The public schools in my small Iowa home town of Perry did not provide many of the curricular and extra-curricular activities of private schools or large, prosperous suburban school districts in the rest of the country. Yet I had many excellent teachers who did not let me coast through school. The teacher I remember most fondly for this nurturing and challenging was Emma Hepker, who taught speech and English Literature. I also participated in speech contests, football, baseball, track and concert and marching band playing the e-flat alto saxophone. I often focused on the limitations of growing up in this small town far away from where things were really happening. But I can now see that there were benefits from this protective environment. I am grateful.

Grinnell College, the next stop on my educational journey, was challenging and enriching. My major was history with a lot of political science and economics. The professors were excellent, especially Joe Wall, Alan Jones, Samuel Barron, Richard Westfall and George Drake in history, Harold Fletcher in political science and Philip Thomas and John Dawson in economics. As a student at a small college I had the opportunity to participate in many activities, including intercollegiate baseball and football and student government. I am grateful.

In the midst of my Grinnell experience, I had one semester at American University on the Washington Semester Program. The focus was seminars and meetings with politicians, government officials and others as we learned about American government in our nation’s capitol. Professor Louis Loeb was the excellent leader of our group. Each of us also did independent research for a paper. My topic was the participation of political interest groups in the U.S. Supreme Court’s consideration of contempt of Congress cases, mostly coming from the House Un-American Activities Committee, which I thought itself was un-American. I spent a lot of time in the Supreme Court Library reading briefs of the parties and of amici curiae (friends of the court), usually the American Civil Liberties Union and the American Association of University Professors, and then comparing their arguments with the Court’s decisions. This was also the first time I had lived in a major city, and I thoroughly enjoyed its many cultural attraction. I am grateful.

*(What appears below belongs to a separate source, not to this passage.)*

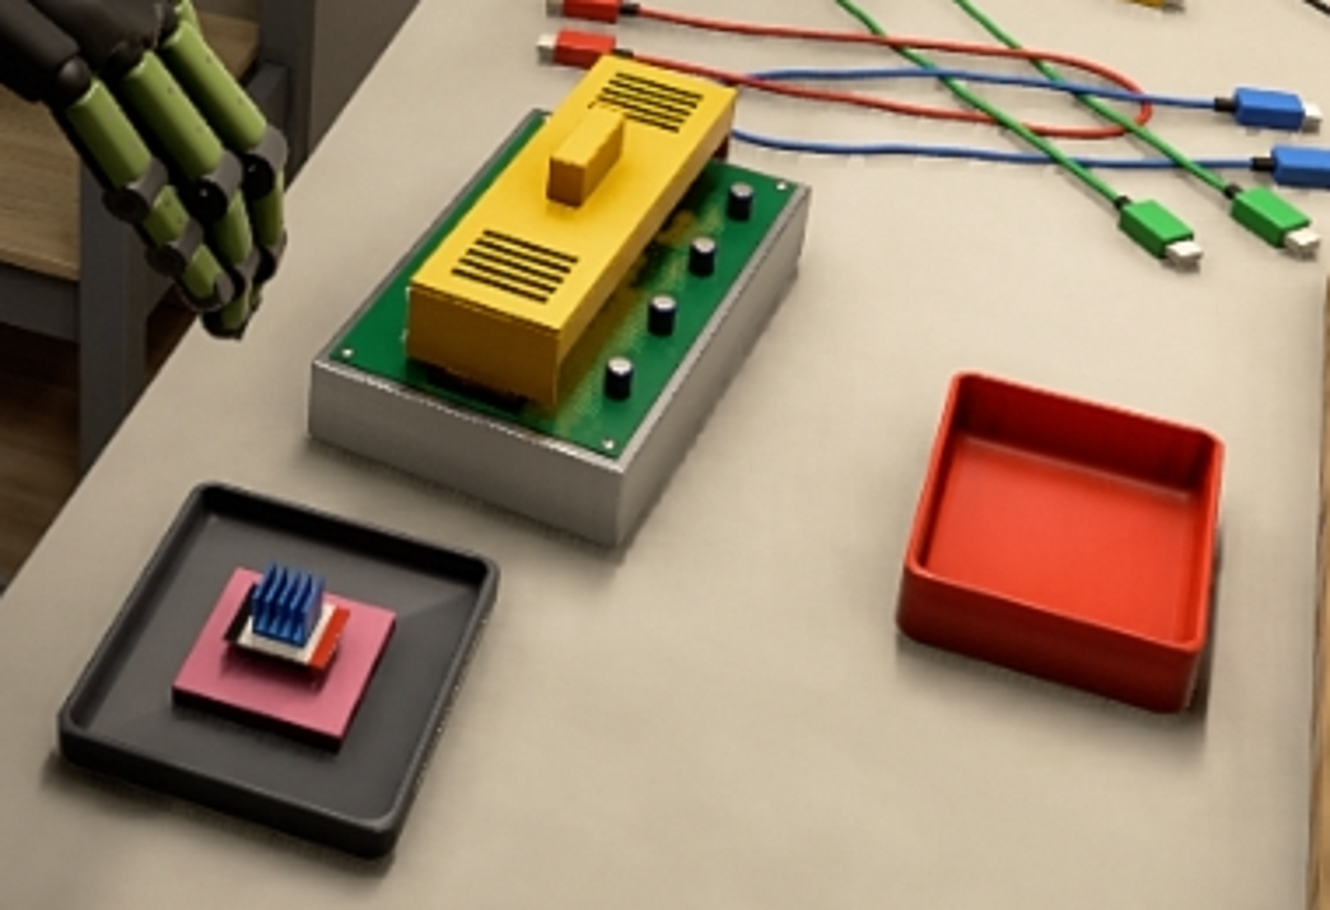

After Grinnell, I had the tremendous privilege and honor of being a student for two years at the University of Oxford. There I studied or, as they say, “read” Philosophy, Politics and Economics. During the three eight-week terms of the academic year, each week I read suggested readings on two topics or issues and prepared essays for two tutorials, usually by myself, but sometimes with one other student. The tutors, especially John Sargent and Roger Opie in economics and Michael Hinton in philosophy, were warm and encouraging while pressing me onward. During the terms you could also attend university-wide lectures in the subjects while over the vacations or “vacs” you were expected to continue your readings in the three fields. At the end of my two years, I had university-wide examinations or “Schools” as they were given in a building called “The Examination Schools.” There were six required examinations (two each in the three disciplines) plus two optional subjects (mine were public finance and currency and credit). Each examination was three hours long, and you had to answer four questions from a printed list of about 12 questions. Your answers were then read and graded by a university-wide committee, and your overall grade or results were posted on the Oxford bulletin boards and published in the London Times. I am grateful.

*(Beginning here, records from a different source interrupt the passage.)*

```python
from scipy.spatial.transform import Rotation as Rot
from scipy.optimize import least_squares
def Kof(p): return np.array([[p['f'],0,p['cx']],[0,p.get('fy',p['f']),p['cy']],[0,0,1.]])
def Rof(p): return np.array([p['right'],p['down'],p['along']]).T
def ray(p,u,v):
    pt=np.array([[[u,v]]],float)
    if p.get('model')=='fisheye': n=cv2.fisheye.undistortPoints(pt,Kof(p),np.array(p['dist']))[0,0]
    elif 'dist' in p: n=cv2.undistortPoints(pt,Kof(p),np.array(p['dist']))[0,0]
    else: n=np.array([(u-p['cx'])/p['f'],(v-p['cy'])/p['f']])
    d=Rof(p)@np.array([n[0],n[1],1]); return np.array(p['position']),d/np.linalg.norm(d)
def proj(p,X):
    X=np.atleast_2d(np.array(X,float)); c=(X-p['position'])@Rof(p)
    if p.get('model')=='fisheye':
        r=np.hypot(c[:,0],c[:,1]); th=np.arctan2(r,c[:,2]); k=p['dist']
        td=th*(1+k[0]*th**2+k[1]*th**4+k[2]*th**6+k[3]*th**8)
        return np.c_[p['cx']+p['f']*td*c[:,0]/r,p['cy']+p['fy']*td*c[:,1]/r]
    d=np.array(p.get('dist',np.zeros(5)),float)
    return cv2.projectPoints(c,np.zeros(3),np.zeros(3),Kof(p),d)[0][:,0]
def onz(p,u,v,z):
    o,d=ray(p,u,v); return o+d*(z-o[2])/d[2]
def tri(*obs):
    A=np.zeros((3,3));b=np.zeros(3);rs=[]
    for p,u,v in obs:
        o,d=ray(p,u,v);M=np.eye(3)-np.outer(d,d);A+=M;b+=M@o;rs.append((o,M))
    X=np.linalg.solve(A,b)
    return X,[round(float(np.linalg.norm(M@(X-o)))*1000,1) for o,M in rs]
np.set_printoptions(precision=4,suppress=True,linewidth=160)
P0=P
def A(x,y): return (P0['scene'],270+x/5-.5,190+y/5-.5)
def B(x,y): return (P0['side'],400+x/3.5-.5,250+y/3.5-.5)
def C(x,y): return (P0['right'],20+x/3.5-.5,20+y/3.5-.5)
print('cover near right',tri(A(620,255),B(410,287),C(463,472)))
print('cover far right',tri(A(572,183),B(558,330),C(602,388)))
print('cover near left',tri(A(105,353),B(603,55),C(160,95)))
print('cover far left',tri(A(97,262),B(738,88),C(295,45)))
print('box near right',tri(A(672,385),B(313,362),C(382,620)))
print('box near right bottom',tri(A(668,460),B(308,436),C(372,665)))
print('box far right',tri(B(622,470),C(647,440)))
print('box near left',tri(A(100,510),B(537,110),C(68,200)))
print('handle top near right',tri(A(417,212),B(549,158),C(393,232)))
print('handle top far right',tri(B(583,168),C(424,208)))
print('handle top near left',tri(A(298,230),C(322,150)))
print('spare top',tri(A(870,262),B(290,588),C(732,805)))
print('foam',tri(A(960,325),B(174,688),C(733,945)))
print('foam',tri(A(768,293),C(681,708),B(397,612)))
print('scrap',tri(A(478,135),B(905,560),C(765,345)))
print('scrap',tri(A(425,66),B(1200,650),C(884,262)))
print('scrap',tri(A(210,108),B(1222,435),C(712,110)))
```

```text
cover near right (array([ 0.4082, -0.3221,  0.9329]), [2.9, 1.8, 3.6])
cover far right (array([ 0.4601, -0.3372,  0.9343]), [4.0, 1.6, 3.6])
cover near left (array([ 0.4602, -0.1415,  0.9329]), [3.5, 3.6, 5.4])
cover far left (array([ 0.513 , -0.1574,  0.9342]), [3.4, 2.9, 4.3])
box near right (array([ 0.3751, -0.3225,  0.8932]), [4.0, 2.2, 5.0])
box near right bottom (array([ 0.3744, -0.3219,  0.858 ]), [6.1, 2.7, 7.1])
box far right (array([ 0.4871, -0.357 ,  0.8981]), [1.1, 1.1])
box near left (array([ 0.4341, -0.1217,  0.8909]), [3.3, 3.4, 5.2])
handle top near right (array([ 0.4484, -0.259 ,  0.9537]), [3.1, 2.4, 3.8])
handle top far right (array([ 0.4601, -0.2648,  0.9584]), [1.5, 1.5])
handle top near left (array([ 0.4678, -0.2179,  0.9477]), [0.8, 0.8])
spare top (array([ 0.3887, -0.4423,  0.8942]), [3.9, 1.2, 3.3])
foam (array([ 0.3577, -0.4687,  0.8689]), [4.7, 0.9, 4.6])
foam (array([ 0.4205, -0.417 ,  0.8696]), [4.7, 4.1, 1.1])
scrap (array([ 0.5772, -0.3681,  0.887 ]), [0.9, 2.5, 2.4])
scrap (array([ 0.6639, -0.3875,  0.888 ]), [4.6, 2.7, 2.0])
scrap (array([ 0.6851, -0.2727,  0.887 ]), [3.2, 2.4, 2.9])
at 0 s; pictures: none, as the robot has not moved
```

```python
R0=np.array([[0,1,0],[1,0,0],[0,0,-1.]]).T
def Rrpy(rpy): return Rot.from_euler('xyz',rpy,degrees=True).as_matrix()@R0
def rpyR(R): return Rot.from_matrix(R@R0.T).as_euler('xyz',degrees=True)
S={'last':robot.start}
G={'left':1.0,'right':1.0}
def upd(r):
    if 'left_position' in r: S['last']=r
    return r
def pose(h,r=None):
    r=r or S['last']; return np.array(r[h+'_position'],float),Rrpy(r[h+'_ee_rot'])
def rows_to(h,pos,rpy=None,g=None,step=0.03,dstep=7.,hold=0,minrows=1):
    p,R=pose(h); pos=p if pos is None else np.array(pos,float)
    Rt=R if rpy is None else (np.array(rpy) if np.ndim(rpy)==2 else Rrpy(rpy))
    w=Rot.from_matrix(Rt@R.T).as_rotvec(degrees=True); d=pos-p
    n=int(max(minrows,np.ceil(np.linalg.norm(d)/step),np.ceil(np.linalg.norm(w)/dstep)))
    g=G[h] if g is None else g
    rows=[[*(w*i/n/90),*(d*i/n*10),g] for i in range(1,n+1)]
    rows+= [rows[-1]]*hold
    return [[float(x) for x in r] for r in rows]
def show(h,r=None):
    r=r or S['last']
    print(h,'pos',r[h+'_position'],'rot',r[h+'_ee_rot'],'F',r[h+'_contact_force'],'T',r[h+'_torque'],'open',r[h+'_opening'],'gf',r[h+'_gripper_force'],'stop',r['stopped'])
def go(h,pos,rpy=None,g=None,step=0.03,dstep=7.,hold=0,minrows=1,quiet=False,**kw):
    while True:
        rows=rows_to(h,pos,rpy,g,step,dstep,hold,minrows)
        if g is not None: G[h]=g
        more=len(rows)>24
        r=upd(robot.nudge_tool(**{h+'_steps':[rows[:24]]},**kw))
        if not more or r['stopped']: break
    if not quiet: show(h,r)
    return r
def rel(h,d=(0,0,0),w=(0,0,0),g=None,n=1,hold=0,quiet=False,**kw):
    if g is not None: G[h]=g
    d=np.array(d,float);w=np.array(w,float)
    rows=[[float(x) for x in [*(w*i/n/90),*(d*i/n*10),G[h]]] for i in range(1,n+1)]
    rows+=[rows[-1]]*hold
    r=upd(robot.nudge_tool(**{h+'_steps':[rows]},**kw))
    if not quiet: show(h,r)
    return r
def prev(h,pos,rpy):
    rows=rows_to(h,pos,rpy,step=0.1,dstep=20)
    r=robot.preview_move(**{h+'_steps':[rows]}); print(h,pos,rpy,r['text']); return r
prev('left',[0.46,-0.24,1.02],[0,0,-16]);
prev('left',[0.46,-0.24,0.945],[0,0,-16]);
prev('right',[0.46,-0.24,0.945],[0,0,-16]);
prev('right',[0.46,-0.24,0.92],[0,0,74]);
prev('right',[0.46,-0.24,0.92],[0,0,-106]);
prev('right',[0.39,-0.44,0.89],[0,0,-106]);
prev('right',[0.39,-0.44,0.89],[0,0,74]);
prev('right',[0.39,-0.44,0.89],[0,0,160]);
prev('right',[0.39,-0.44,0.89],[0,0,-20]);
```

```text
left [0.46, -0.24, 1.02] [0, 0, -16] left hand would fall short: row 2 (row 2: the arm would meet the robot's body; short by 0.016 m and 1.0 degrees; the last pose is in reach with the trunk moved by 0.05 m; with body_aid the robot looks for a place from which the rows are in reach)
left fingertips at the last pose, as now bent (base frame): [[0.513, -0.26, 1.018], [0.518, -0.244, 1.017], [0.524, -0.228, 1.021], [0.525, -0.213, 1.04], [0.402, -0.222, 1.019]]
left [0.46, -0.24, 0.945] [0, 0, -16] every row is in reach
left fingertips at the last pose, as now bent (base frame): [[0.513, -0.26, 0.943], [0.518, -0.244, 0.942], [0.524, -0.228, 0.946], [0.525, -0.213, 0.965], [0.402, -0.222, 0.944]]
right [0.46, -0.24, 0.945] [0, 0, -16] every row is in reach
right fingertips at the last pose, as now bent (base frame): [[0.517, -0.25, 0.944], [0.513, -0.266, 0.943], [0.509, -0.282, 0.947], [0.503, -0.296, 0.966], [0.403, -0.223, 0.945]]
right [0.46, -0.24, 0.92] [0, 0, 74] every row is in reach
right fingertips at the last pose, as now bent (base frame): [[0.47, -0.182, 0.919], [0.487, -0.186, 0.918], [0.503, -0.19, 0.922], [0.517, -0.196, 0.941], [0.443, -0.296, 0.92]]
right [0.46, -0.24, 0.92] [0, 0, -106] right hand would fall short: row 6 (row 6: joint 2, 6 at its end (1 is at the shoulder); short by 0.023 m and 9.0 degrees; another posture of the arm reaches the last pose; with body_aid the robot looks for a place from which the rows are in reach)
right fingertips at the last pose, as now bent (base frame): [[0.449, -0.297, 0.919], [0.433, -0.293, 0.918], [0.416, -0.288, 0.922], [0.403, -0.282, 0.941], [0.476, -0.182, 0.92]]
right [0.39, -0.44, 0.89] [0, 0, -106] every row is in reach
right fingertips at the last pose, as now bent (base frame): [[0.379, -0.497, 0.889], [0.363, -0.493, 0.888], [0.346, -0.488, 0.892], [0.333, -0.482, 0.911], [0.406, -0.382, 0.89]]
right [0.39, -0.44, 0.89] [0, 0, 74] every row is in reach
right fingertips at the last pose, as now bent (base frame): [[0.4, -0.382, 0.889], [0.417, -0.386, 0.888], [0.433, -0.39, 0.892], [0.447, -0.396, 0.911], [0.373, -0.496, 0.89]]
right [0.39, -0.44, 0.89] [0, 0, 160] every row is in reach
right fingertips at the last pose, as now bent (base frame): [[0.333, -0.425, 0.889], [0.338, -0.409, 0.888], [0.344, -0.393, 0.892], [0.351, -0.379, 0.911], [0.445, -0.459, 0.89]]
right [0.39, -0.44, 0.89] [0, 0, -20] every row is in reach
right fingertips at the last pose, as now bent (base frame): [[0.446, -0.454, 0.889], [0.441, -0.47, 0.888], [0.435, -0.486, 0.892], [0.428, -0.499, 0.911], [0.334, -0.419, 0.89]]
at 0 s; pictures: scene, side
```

I then returned to the U.S. for three years at the University of Chicago Law School. Whereas there was great student independence at Oxford, Chicago like most law schools had large classes with daily assignments, usually with professors grilling the students with questions about the cases or statutes we were studying. At the end of the semester there was the familiar practice of the course’s professor giving the final examinations. There were great professors at Chicago: Harry Kalven, Walter Blum, Francis Allen, David Currie, Philip Kurland, Phil Neal, Bernard Meltzer, Soia Mentschikoff and Kenneth Dam to name a few. I am grateful.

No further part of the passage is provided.